Sarnath Banerjee calls the act of writing his sixth graphic novel Absolute Jafar tarpan — the ritual offering of water to ancestors, cupped in the palms and released. Not nostalgia, he insists; merely memory pieced together as objectively, or as unreliably as one can. It is a careful distinction, and the novel almost earns it. The muted watercolours, the non-linear drift, the figure who walks to avoid stopping: these aren’t the gestures of someone releasing something. The text says tarpan. The drawings say elegy. Between those two claims, the book lives.

Absolute Jafar is the story of Brighu, a compulsive walker and reluctant patriarch who narrates Delhi and Kolkata to his son Jafar in loops of memory, myth and municipal absurdity.

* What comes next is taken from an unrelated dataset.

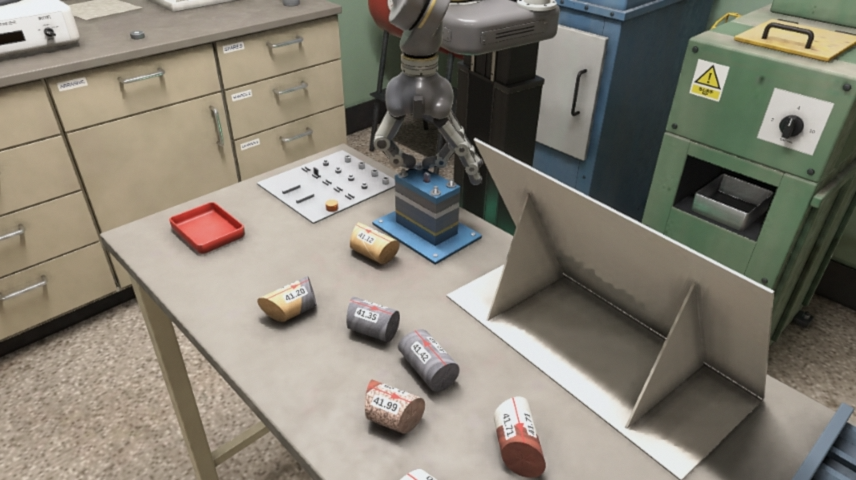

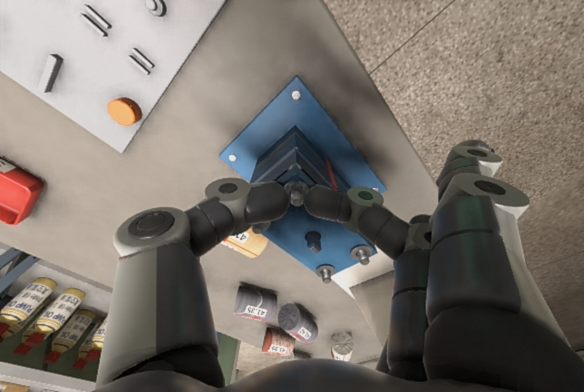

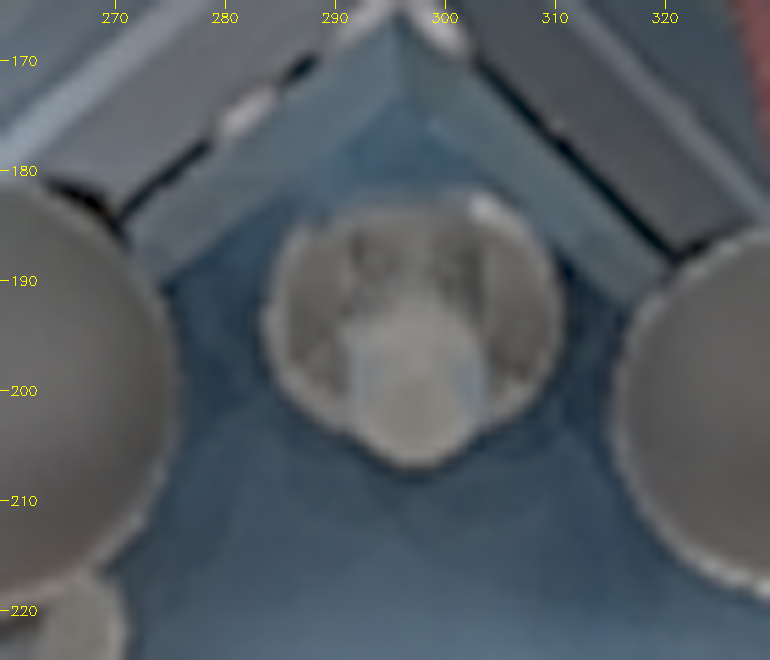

Jafar, born in Berlin to an Indo-Pak couple, is the novel’s nominal subject and its structural absence. The child who will receive none of what his father is trying to give him. Around this impossibility, Banerjee builds what is his most personal work.

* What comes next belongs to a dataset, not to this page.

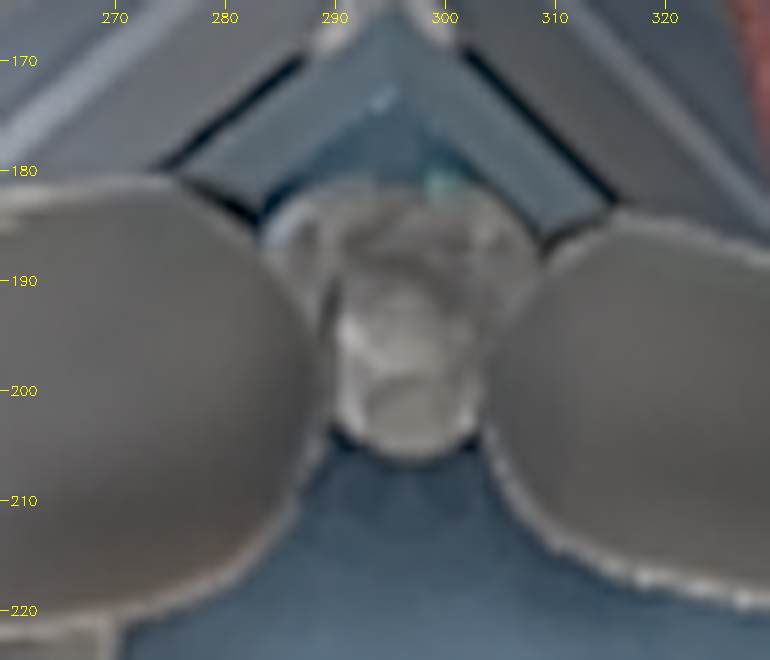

Brighu walks the way some people drink: to metabolise what cannot otherwise be processed. His peripatetic method is also an epistemology. The city, for him, is not a place to be understood from above but accumulated underfoot through adjacency and accident rather than argument. What the walking body gathers over decades — the texture of a neighbourhood, the precise mood of a particular corner in a particular season — cannot be summarised or handed over. It can only be walked again. And this is where the novel’s central sorrow quietly announces itself: Jafar is, at his core, a Berliner. He will not walk these streets. He cannot receive what his father has spent a lifetime learning.

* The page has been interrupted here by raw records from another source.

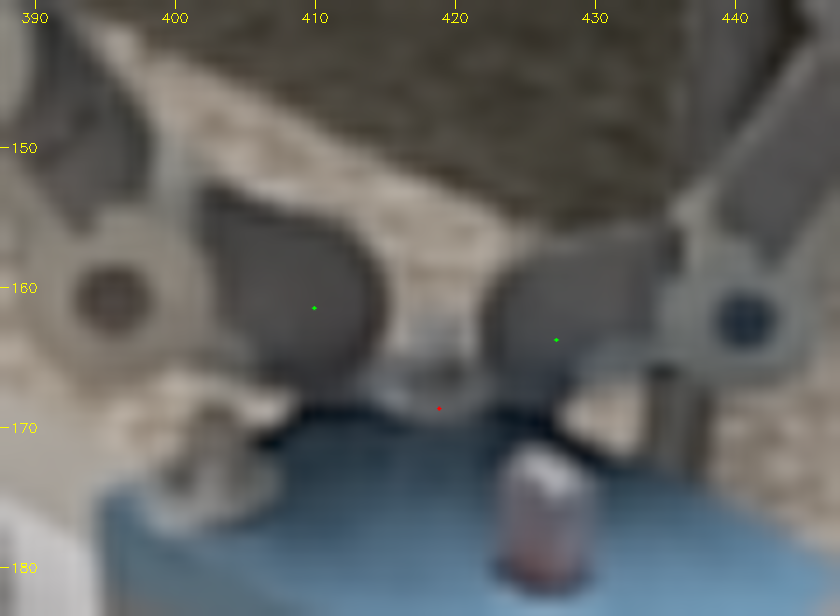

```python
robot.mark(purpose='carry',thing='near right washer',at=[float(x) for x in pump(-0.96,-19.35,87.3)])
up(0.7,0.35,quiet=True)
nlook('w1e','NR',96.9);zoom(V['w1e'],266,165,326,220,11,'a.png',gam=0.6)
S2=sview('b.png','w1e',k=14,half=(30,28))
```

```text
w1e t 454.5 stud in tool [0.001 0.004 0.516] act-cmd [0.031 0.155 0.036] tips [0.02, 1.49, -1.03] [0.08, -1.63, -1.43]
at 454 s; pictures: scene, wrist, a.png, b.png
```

Parting ways An illustration from Absolute Jafar

That Jafar cannot inherit Delhi is not incidental — it is, in large part, the state’s doing. The bureaucracy in Absolute Jafar is neither subplot nor comic relief, though it is frequently both. It is the structural antagonist: the force that made the family’s geography impossible before Jafar was even born. The immigration officer who greets Brighu and his wife, Mahrukh, on their return from Berlin — “Madam, you are Pakistani, your husband is Indian, your child is Indian but born in Berlin, and you live in Germany. Couldn’t you make it a little more complicated?” — is funny in the way that Kafka is funny: the joke lands, and then it settles. The documents required for an Indo-Pak marriage, the citizenship queries, the administrative bewilderment at a family that refuses to sort itself into clean national categories — these are not mere inconveniences. They are the mechanisms by which belonging is rationed and by which a child is already marked before he has had the chance to define himself.

Banerjee has always known how to make the state look ridiculous. What distinguishes Absolute Jafar is that the ridiculousness no longer feels like sufficient distance. The irony is still there: in the visual deadpan that places literal stag heads at a stag entry, that renders Jaisalmer House with the Phantom’s Skull Cave at its gate. Banerjee’s visual wordplay has always been his most distinctive instrument, a way of holding sentiment at arm’s length even as the image makes the sentiment unavoidable. But here the arm’s length keeps closing. The deadpan keeps cracking. Something is being admitted in this book that the earlier novels held carefully at bay.

This is what tarpan actually requires: not the serenity of release, but the difficulty of it. The ritual exists because the open palm does not come naturally. The hand wants to close around the water. And Absolute Jafar, in its careful silences, circling structure and compulsive walking, is a book whose hand keeps closing — on Delhi, on Kolkata, on a time that Banerjee knows is not coming back and cannot stop trying to give away. Only the graphic novel can place grief and irony in the same panel and let both survive.

Banerjee has been building this archive of two cities for two decades. Absolute Jafar is, so far, its most honest entry. It pretends to be a book about letting go. It sets out to let go. It does not quite manage it. In that failure, tender and precise, fond and faint, is everything: a book that holds on, quietly, for as long as it possibly can.